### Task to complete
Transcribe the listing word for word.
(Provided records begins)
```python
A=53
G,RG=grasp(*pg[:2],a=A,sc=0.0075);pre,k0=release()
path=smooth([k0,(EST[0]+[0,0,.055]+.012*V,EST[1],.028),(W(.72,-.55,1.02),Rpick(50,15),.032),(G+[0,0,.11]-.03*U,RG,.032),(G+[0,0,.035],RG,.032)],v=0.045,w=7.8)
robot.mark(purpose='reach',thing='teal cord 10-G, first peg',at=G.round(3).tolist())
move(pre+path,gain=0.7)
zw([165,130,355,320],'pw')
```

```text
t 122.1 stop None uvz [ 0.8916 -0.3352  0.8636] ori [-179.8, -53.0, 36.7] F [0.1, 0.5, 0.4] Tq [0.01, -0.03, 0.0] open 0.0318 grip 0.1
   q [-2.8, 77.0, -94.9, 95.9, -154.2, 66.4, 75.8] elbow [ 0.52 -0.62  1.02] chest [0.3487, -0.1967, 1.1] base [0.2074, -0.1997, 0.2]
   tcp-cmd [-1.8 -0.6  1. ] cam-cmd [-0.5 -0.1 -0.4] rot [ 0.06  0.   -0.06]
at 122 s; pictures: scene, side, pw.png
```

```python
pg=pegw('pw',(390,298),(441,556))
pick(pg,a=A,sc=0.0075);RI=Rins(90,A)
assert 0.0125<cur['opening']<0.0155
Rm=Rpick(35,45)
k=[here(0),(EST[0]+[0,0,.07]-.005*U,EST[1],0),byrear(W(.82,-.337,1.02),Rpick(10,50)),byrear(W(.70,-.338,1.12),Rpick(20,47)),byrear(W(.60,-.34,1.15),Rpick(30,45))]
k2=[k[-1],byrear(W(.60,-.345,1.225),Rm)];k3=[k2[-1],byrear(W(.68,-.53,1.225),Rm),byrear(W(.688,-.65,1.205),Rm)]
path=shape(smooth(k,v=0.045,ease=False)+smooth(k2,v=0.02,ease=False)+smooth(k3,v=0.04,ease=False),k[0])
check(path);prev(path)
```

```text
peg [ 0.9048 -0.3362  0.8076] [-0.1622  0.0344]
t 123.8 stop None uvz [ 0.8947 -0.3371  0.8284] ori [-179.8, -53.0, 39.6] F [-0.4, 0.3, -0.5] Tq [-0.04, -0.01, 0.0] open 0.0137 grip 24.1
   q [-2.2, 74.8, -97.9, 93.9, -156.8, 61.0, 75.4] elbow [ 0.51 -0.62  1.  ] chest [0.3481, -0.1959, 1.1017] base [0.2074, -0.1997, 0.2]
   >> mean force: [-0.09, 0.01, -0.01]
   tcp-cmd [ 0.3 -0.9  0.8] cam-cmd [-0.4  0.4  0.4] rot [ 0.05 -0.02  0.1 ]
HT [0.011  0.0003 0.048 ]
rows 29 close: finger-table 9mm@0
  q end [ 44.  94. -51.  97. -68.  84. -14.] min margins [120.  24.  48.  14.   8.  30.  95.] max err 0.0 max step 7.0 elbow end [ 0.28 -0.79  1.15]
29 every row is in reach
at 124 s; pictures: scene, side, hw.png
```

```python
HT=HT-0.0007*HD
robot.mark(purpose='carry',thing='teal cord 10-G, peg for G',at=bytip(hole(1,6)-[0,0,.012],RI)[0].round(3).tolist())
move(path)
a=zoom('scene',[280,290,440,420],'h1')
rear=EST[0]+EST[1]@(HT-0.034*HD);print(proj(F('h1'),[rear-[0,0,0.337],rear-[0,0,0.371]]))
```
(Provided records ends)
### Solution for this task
```python
A=53
G,RG=grasp(*pg[:2],a=A,sc=0.0075);pre,k0=release()
path=smooth([k0,(EST[0]+[0,0,.055]+.012*V,EST[1],.028),(W(.72,-.55,1.02),Rpick(50,15),.032),(G+[0,0,.11]-.03*U,RG,.032),(G+[0,0,.035],RG,.032)],v=0.045,w=7.8)
robot.mark(purpose='reach',thing='teal cord 10-G, first peg',at=G.round(3).tolist())
move(pre+path,gain=0.7)
zw([165,130,355,320],'pw')
```

```text
t 122.1 stop None uvz [ 0.8916 -0.3352  0.8636] ori [-179.8, -53.0, 36.7] F [0.1, 0.5, 0.4] Tq [0.01, -0.03, 0.0] open 0.0318 grip 0.1
   q [-2.8, 77.0, -94.9, 95.9, -154.2, 66.4, 75.8] elbow [ 0.52 -0.62  1.02] chest [0.3487, -0.1967, 1.1] base [0.2074, -0.1997, 0.2]
   tcp-cmd [-1.8 -0.6  1. ] cam-cmd [-0.5 -0.1 -0.4] rot [ 0.06  0.   -0.06]
at 122 s; pictures: scene, side, pw.png
```

```python
pg=pegw('pw',(390,298),(441,556))
pick(pg,a=A,sc=0.0075);RI=Rins(90,A)
assert 0.0125<cur['opening']<0.0155
Rm=Rpick(35,45)
k=[here(0),(EST[0]+[0,0,.07]-.005*U,EST[1],0),byrear(W(.82,-.337,1.02),Rpick(10,50)),byrear(W(.70,-.338,1.12),Rpick(20,47)),byrear(W(.60,-.34,1.15),Rpick(30,45))]
k2=[k[-1],byrear(W(.60,-.345,1.225),Rm)];k3=[k2[-1],byrear(W(.68,-.53,1.225),Rm),byrear(W(.688,-.65,1.205),Rm)]
path=shape(smooth(k,v=0.045,ease=False)+smooth(k2,v=0.02,ease=False)+smooth(k3,v=0.04,ease=False),k[0])
check(path);prev(path)
```

```text
peg [ 0.9048 -0.3362  0.8076] [-0.1622  0.0344]
t 123.8 stop None uvz [ 0.8947 -0.3371  0.8284] ori [-179.8, -53.0, 39.6] F [-0.4, 0.3, -0.5] Tq [-0.04, -0.01, 0.0] open 0.0137 grip 24.1
   q [-2.2, 74.8, -97.9, 93.9, -156.8, 61.0, 75.4] elbow [ 0.51 -0.62  1.  ] chest [0.3481, -0.1959, 1.1017] base [0.2074, -0.1997, 0.2]
   >> mean force: [-0.09, 0.01, -0.01]
   tcp-cmd [ 0.3 -0.9  0.8] cam-cmd [-0.4  0.4  0.4] rot [ 0.05 -0.02  0.1 ]
HT [0.011  0.0003 0.048 ]
rows 29 close: finger-table 9mm@0
  q end [ 44.  94. -51.  97. -68.  84. -14.] min margins [120.  24.  48.  14.   8.  30.  95.] max err 0.0 max step 7.0 elbow end [ 0.28 -0.79  1.15]
29 every row is in reach
at 124 s; pictures: scene, side, hw.png
```

```python
HT=HT-0.0007*HD
robot.mark(purpose='carry',thing='teal cord 10-G, peg for G',at=bytip(hole(1,6)-[0,0,.012],RI)[0].round(3).tolist())
move(path)
a=zoom('scene',[280,290,440,420],'h1')
rear=EST[0]+EST[1]@(HT-0.034*HD);print(proj(F('h1'),[rear-[0,0,0.337],rear-[0,0,0.371]]))
```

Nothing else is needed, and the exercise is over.